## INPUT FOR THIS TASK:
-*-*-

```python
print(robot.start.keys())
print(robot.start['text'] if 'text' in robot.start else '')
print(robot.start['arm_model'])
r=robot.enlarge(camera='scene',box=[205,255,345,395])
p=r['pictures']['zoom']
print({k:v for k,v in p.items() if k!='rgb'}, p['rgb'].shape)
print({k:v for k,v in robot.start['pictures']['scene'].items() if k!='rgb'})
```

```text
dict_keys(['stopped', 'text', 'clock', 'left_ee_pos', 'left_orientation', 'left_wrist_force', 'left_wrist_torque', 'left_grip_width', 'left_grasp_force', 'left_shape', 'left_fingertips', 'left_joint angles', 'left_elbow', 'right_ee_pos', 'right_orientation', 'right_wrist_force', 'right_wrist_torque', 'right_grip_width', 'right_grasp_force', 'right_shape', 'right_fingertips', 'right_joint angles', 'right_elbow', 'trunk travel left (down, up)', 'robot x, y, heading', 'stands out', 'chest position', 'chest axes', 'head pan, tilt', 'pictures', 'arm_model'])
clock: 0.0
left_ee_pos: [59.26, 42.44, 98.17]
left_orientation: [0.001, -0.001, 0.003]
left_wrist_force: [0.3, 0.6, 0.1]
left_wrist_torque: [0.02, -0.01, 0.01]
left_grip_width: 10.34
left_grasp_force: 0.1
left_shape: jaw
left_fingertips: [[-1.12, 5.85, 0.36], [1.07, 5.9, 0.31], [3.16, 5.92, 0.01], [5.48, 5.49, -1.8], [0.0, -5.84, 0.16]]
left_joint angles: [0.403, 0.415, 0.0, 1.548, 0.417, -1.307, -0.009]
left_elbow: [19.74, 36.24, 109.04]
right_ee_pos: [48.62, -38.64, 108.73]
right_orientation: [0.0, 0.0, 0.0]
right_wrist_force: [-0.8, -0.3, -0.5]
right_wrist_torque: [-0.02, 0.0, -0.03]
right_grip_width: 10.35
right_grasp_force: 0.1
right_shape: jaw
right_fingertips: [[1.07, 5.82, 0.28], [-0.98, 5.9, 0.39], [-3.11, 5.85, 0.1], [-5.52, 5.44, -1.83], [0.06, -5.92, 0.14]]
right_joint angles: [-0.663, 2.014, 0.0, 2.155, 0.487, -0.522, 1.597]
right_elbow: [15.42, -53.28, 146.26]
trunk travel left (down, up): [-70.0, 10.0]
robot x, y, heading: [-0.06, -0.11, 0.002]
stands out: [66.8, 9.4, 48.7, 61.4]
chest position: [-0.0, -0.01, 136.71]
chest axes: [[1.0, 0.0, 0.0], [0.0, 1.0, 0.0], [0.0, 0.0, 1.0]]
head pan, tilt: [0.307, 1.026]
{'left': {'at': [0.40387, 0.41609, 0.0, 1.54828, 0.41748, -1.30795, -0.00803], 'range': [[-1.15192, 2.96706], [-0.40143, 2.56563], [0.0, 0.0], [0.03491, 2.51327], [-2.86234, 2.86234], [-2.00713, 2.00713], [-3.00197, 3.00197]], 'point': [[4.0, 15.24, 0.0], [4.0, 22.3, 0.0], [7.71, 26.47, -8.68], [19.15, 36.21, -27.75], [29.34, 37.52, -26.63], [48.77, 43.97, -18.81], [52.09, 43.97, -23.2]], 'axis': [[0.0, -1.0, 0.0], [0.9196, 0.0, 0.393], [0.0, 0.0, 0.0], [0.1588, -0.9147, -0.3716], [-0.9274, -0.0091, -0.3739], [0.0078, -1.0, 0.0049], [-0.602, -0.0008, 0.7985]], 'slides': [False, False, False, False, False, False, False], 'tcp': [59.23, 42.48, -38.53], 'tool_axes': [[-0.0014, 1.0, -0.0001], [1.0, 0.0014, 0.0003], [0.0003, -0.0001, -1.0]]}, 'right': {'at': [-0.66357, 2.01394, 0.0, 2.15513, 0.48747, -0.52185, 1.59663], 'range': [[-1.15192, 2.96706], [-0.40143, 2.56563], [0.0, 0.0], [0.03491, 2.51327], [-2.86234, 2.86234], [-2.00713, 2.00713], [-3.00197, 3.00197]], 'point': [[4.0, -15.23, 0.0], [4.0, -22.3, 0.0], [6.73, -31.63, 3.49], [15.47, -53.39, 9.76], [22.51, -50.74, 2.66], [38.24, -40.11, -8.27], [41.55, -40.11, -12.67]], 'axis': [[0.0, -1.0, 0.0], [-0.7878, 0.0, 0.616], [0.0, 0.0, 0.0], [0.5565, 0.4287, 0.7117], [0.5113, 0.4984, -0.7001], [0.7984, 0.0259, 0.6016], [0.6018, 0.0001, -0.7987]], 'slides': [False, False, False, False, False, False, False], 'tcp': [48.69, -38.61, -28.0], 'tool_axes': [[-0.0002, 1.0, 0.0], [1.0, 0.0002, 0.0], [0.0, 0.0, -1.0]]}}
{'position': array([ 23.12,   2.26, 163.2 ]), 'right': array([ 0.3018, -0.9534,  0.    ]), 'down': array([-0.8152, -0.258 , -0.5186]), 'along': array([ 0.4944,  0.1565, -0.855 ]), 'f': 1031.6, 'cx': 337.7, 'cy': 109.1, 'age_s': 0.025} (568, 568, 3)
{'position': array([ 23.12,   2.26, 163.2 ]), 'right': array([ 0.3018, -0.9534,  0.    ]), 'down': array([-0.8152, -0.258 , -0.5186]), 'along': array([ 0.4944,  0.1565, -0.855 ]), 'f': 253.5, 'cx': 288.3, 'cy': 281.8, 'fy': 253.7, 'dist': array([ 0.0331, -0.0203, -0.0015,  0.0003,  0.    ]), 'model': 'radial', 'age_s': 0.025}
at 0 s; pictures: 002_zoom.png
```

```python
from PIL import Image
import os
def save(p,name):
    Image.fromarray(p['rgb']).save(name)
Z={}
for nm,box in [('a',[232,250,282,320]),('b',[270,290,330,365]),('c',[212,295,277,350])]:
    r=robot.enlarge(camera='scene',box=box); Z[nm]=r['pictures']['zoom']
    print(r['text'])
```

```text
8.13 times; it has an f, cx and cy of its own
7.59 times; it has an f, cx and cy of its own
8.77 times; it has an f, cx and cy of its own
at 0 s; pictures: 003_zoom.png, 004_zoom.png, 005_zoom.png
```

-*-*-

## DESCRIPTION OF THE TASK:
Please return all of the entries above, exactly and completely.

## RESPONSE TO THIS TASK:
```python
print(robot.start.keys())
print(robot.start['text'] if 'text' in robot.start else '')
print(robot.start['arm_model'])
r=robot.enlarge(camera='scene',box=[205,255,345,395])
p=r['pictures']['zoom']
print({k:v for k,v in p.items() if k!='rgb'}, p['rgb'].shape)
print({k:v for k,v in robot.start['pictures']['scene'].items() if k!='rgb'})
```

```text
dict_keys(['stopped', 'text', 'clock', 'left_ee_pos', 'left_orientation', 'left_wrist_force', 'left_wrist_torque', 'left_grip_width', 'left_grasp_force', 'left_shape', 'left_fingertips', 'left_joint angles', 'left_elbow', 'right_ee_pos', 'right_orientation', 'right_wrist_force', 'right_wrist_torque', 'right_grip_width', 'right_grasp_force', 'right_shape', 'right_fingertips', 'right_joint angles', 'right_elbow', 'trunk travel left (down, up)', 'robot x, y, heading', 'stands out', 'chest position', 'chest axes', 'head pan, tilt', 'pictures', 'arm_model'])
clock: 0.0
left_ee_pos: [59.26, 42.44, 98.17]
left_orientation: [0.001, -0.001, 0.003]
left_wrist_force: [0.3, 0.6, 0.1]
left_wrist_torque: [0.02, -0.01, 0.01]
left_grip_width: 10.34
left_grasp_force: 0.1
left_shape: jaw
left_fingertips: [[-1.12, 5.85, 0.36], [1.07, 5.9, 0.31], [3.16, 5.92, 0.01], [5.48, 5.49, -1.8], [0.0, -5.84, 0.16]]
left_joint angles: [0.403, 0.415, 0.0, 1.548, 0.417, -1.307, -0.009]
left_elbow: [19.74, 36.24, 109.04]
right_ee_pos: [48.62, -38.64, 108.73]
right_orientation: [0.0, 0.0, 0.0]
right_wrist_force: [-0.8, -0.3, -0.5]
right_wrist_torque: [-0.02, 0.0, -0.03]
right_grip_width: 10.35
right_grasp_force: 0.1
right_shape: jaw
right_fingertips: [[1.07, 5.82, 0.28], [-0.98, 5.9, 0.39], [-3.11, 5.85, 0.1], [-5.52, 5.44, -1.83], [0.06, -5.92, 0.14]]
right_joint angles: [-0.663, 2.014, 0.0, 2.155, 0.487, -0.522, 1.597]
right_elbow: [15.42, -53.28, 146.26]
trunk travel left (down, up): [-70.0, 10.0]
robot x, y, heading: [-0.06, -0.11, 0.002]
stands out: [66.8, 9.4, 48.7, 61.4]
chest position: [-0.0, -0.01, 136.71]
chest axes: [[1.0, 0.0, 0.0], [0.0, 1.0, 0.0], [0.0, 0.0, 1.0]]
head pan, tilt: [0.307, 1.026]
{'left': {'at': [0.40387, 0.41609, 0.0, 1.54828, 0.41748, -1.30795, -0.00803], 'range': [[-1.15192, 2.96706], [-0.40143, 2.56563], [0.0, 0.0], [0.03491, 2.51327], [-2.86234, 2.86234], [-2.00713, 2.00713], [-3.00197, 3.00197]], 'point': [[4.0, 15.24, 0.0], [4.0, 22.3, 0.0], [7.71, 26.47, -8.68], [19.15, 36.21, -27.75], [29.34, 37.52, -26.63], [48.77, 43.97, -18.81], [52.09, 43.97, -23.2]], 'axis': [[0.0, -1.0, 0.0], [0.9196, 0.0, 0.393], [0.0, 0.0, 0.0], [0.1588, -0.9147, -0.3716], [-0.9274, -0.0091, -0.3739], [0.0078, -1.0, 0.0049], [-0.602, -0.0008, 0.7985]], 'slides': [False, False, False, False, False, False, False], 'tcp': [59.23, 42.48, -38.53], 'tool_axes': [[-0.0014, 1.0, -0.0001], [1.0, 0.0014, 0.0003], [0.0003, -0.0001, -1.0]]}, 'right': {'at': [-0.66357, 2.01394, 0.0, 2.15513, 0.48747, -0.52185, 1.59663], 'range': [[-1.15192, 2.96706], [-0.40143, 2.56563], [0.0, 0.0], [0.03491, 2.51327], [-2.86234, 2.86234], [-2.00713, 2.00713], [-3.00197, 3.00197]], 'point': [[4.0, -15.23, 0.0], [4.0, -22.3, 0.0], [6.73, -31.63, 3.49], [15.47, -53.39, 9.76], [22.51, -50.74, 2.66], [38.24, -40.11, -8.27], [41.55, -40.11, -12.67]], 'axis': [[0.0, -1.0, 0.0], [-0.7878, 0.0, 0.616], [0.0, 0.0, 0.0], [0.5565, 0.4287, 0.7117], [0.5113, 0.4984, -0.7001], [0.7984, 0.0259, 0.6016], [0.6018, 0.0001, -0.7987]], 'slides': [False, False, False, False, False, False, False], 'tcp': [48.69, -38.61, -28.0], 'tool_axes': [[-0.0002, 1.0, 0.0], [1.0, 0.0002, 0.0], [0.0, 0.0, -1.0]]}}
{'position': array([ 23.12,   2.26, 163.2 ]), 'right': array([ 0.3018, -0.9534,  0.    ]), 'down': array([-0.8152, -0.258 , -0.5186]), 'along': array([ 0.4944,  0.1565, -0.855 ]), 'f': 1031.6, 'cx': 337.7, 'cy': 109.1, 'age_s': 0.025} (568, 568, 3)
{'position': array([ 23.12,   2.26, 163.2 ]), 'right': array([ 0.3018, -0.9534,  0.    ]), 'down': array([-0.8152, -0.258 , -0.5186]), 'along': array([ 0.4944,  0.1565, -0.855 ]), 'f': 253.5, 'cx': 288.3, 'cy': 281.8, 'fy': 253.7, 'dist': array([ 0.0331, -0.0203, -0.0015,  0.0003,  0.    ]), 'model': 'radial', 'age_s': 0.025}
at 0 s; pictures: 002_zoom.png
```

```python
from PIL import Image
import os
def save(p,name):
    Image.fromarray(p['rgb']).save(name)
Z={}
for nm,box in [('a',[232,250,282,320]),('b',[270,290,330,365]),('c',[212,295,277,350])]:
    r=robot.enlarge(camera='scene',box=box); Z[nm]=r['pictures']['zoom']
    print(r['text'])
```

```text
8.13 times; it has an f, cx and cy of its own
7.59 times; it has an f, cx and cy of its own
8.77 times; it has an f, cx and cy of its own
at 0 s; pictures: 003_zoom.png, 004_zoom.png, 005_zoom.png
```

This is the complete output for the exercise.